Regional open green space provides important ecosystem services, e.g. climate regulation and recreational experience, particularly needed in agglomeration areas. As the protection and development of green space or green infrastructure is mainly investigated in the context of formal and informal spatial or landscape planning, the political dimension has often been neglected. In this policy field, the potential benefits of using approaches established in political science have hardly been explored.
Firstly, the presentation aims to show that the Multiple Streams Framework (MSF) is a promising approach to analyse and explain regional open space policy and planning. This is based on the theoretical interpretation of a comprehensive report about the emergence and development of the RheinMain Regional Park (around Frankfurt, Germany) written by an involved practitioner (Rautenstrauch 2015).
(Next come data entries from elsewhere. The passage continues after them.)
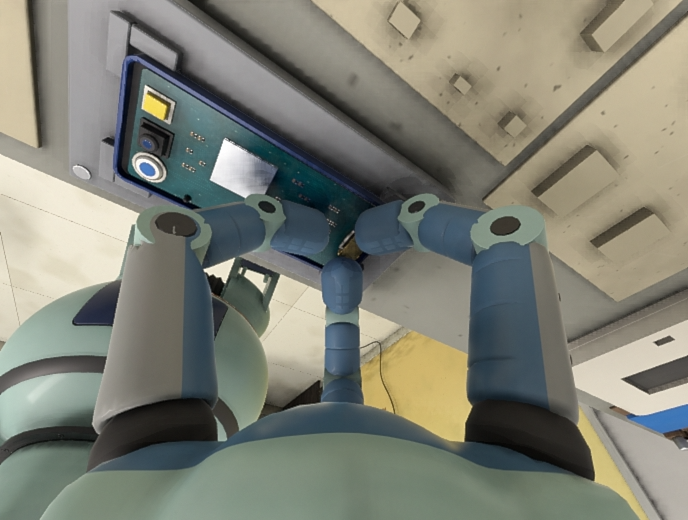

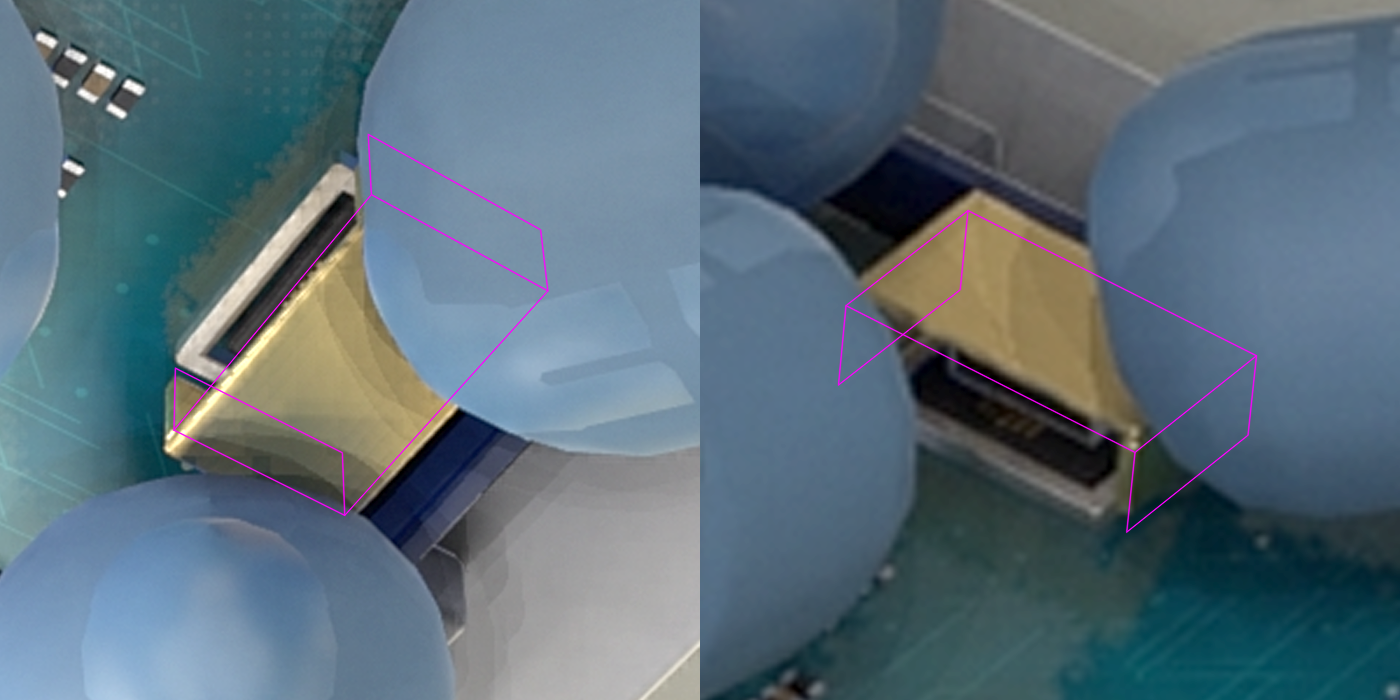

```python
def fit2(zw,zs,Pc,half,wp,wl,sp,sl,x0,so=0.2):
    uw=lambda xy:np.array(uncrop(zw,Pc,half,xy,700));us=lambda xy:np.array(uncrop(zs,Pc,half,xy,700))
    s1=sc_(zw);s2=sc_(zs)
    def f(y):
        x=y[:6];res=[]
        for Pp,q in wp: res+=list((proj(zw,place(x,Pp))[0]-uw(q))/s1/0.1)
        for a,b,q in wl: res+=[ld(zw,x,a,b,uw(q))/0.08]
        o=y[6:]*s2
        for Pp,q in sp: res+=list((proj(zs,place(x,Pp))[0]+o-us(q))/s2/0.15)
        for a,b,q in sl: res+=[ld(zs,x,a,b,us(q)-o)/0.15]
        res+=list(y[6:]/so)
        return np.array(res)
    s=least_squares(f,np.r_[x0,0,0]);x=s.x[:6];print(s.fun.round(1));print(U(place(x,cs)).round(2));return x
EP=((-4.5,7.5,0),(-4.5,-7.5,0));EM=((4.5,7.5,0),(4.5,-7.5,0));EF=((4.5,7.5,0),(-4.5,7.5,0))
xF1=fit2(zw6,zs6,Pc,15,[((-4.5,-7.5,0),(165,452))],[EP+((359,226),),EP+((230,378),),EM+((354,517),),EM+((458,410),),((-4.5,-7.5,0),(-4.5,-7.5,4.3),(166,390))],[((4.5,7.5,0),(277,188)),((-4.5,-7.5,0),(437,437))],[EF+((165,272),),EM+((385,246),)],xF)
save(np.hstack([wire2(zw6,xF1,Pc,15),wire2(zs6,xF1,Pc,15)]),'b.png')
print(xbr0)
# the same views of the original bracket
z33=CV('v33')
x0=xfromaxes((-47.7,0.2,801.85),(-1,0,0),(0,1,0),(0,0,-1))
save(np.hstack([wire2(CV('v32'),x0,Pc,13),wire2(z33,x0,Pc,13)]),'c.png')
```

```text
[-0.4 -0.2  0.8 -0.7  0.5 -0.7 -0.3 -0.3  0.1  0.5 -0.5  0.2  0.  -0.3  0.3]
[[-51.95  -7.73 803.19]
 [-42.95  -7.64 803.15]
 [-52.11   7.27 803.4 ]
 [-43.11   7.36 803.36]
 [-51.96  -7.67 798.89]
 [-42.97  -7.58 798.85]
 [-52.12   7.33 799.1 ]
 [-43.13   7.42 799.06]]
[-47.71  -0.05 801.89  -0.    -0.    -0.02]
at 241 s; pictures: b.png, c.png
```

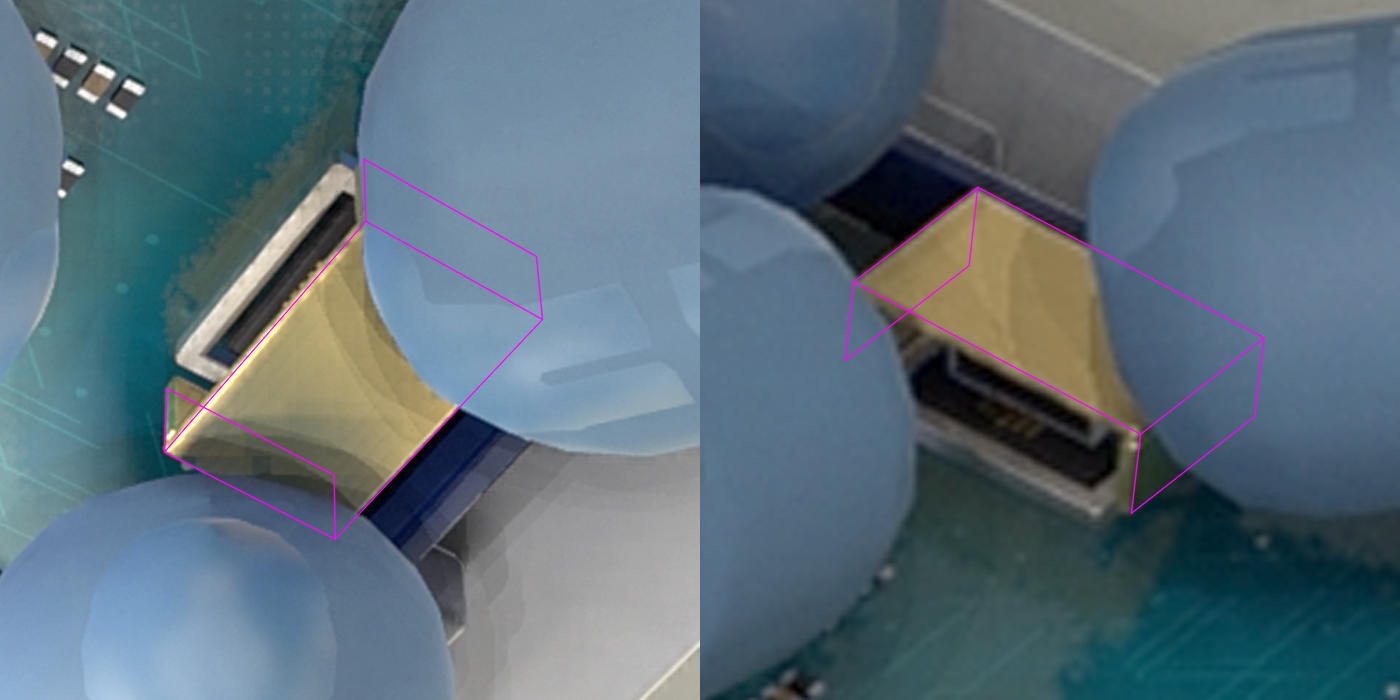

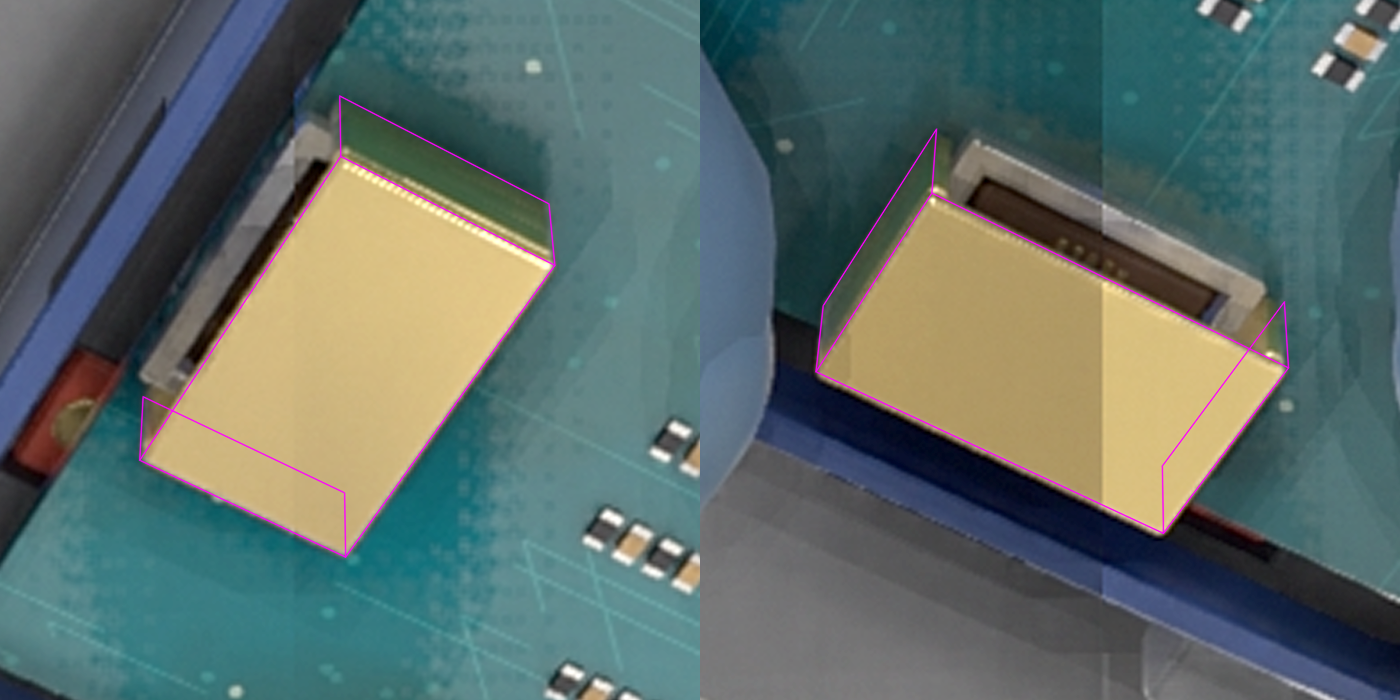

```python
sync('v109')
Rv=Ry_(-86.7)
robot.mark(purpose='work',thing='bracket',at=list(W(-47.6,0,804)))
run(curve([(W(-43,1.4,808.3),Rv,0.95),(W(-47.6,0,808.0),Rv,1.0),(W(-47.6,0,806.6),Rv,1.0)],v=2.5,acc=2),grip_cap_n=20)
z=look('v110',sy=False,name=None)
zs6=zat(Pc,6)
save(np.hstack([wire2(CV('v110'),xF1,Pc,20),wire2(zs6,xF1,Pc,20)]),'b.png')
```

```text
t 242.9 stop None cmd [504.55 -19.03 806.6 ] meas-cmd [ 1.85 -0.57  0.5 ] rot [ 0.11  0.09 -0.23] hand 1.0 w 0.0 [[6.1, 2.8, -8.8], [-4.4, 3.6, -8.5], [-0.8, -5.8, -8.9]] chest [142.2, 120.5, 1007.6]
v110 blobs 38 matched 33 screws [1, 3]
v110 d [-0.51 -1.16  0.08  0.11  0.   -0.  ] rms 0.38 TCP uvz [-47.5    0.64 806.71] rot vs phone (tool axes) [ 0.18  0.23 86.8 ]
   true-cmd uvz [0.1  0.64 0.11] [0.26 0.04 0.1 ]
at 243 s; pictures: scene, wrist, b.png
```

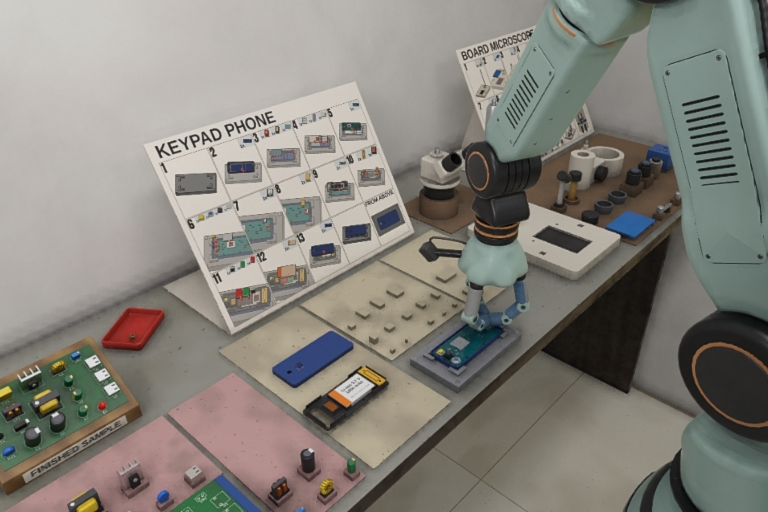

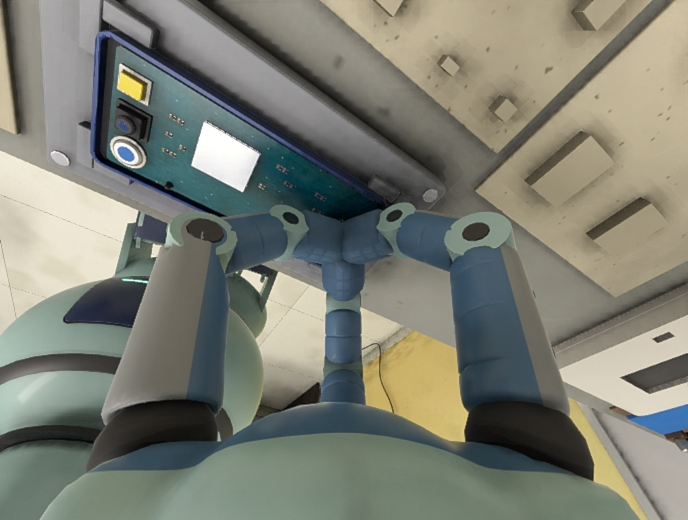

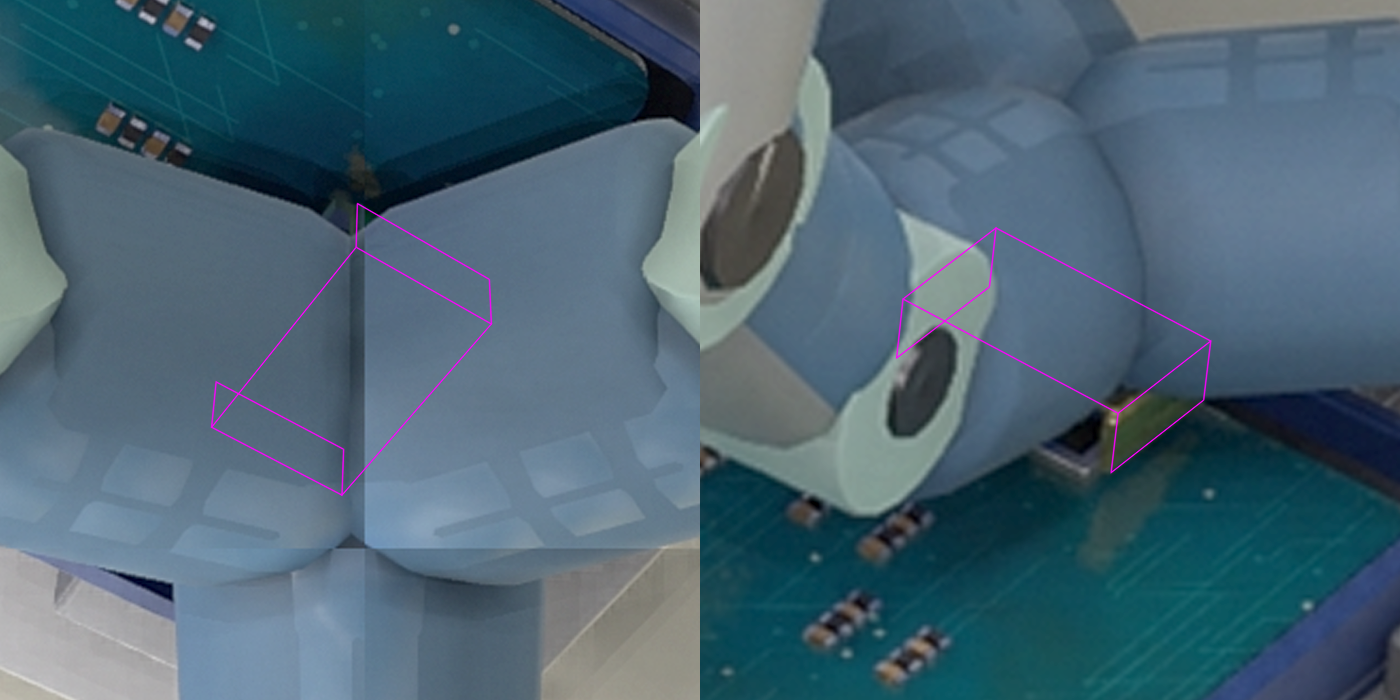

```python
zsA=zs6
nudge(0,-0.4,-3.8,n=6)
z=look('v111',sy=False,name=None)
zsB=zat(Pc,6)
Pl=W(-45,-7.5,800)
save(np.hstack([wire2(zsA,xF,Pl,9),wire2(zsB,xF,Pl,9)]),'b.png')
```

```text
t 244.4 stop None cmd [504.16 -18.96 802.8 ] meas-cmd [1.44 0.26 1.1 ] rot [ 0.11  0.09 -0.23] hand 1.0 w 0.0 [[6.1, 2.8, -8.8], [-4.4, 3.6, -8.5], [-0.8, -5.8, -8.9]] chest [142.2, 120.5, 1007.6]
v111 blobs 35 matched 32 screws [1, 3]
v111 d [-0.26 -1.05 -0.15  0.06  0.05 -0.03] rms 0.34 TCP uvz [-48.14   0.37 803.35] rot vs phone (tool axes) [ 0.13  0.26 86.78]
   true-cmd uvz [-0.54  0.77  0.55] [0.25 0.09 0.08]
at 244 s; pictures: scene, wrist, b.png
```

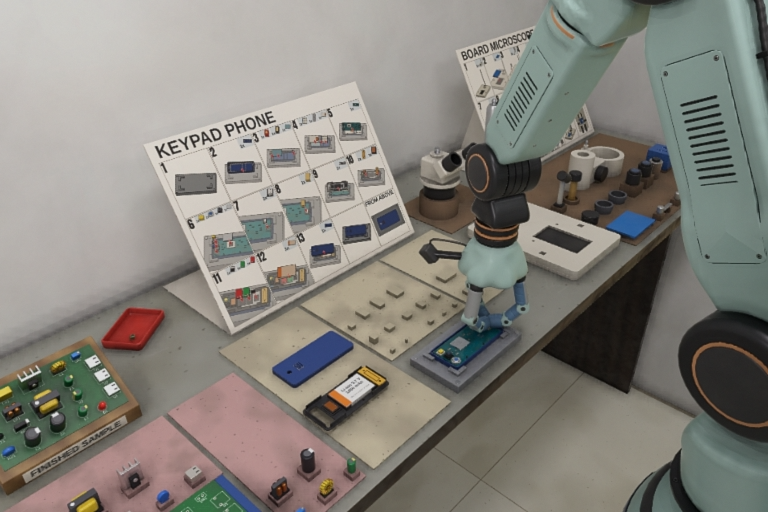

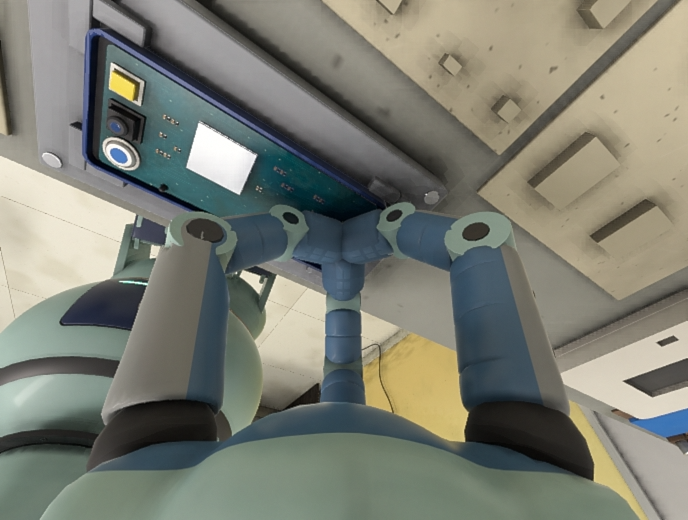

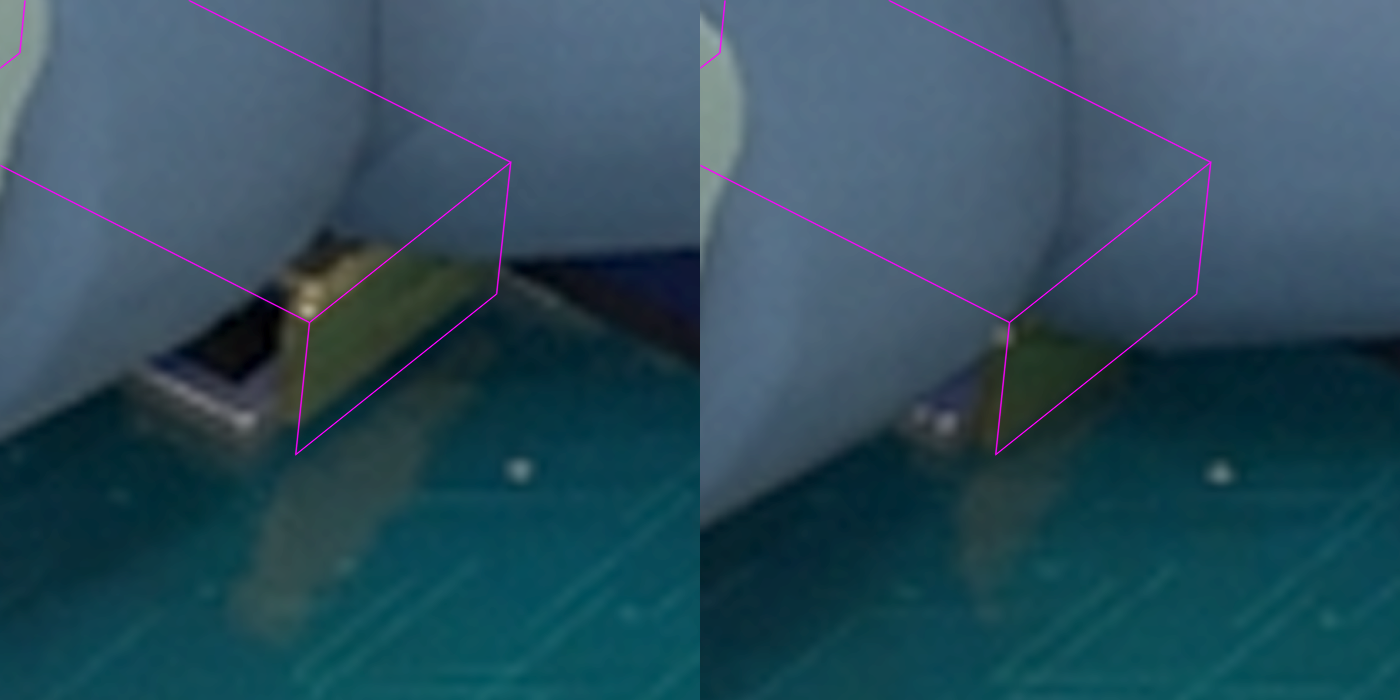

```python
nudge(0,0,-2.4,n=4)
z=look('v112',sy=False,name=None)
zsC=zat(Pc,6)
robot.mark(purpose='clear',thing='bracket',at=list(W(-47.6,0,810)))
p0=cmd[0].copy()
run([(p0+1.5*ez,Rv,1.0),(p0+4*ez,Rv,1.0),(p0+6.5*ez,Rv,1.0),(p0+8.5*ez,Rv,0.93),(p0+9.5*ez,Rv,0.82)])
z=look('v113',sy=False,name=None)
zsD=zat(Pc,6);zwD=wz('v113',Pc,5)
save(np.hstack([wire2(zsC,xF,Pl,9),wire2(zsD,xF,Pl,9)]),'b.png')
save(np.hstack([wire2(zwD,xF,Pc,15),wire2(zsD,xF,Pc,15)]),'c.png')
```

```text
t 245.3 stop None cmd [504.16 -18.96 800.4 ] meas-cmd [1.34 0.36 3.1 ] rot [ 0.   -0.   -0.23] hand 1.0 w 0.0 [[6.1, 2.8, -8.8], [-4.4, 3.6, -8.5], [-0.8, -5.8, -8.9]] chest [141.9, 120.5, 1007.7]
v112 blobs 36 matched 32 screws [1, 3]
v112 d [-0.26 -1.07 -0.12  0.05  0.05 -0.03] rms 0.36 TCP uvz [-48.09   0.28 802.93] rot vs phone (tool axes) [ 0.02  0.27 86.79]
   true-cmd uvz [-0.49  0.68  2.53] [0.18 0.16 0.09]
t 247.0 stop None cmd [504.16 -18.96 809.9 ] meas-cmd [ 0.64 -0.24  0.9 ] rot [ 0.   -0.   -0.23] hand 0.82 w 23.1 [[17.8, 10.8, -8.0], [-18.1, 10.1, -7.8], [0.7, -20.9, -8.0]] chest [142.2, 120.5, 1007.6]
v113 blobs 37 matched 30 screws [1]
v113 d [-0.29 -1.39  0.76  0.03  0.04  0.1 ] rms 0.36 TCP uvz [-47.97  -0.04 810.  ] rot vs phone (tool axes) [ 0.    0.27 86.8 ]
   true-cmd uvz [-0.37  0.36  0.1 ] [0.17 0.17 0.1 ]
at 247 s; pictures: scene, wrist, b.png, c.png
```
Out of the three defining streams under the MSF, there is not much evidence given of the problem stream; however, the policy and politics streams, the coupling of these streams in a policy window, and the policy entrepreneur can be easily identified as deci-sive factors (Lintz 2022).
Secondly, the presentation introduces a three year research project which goes further by empirically investigating the emergence and development of three regional parks in Germany (Emscher Landscape Park, RheinMain Regional Park, Leipzig Green Belt). It combines a long-term perspective with an in-depth analysis of more current significant policy decisions. The project began in March 2023 and is funded by the German Research Council (subject area of urbanism etc.). Thus the MSF is not only applied to a rarely examined policy field but also on a spatial level which is marked by a distinct governance setting of co-operating municipalities.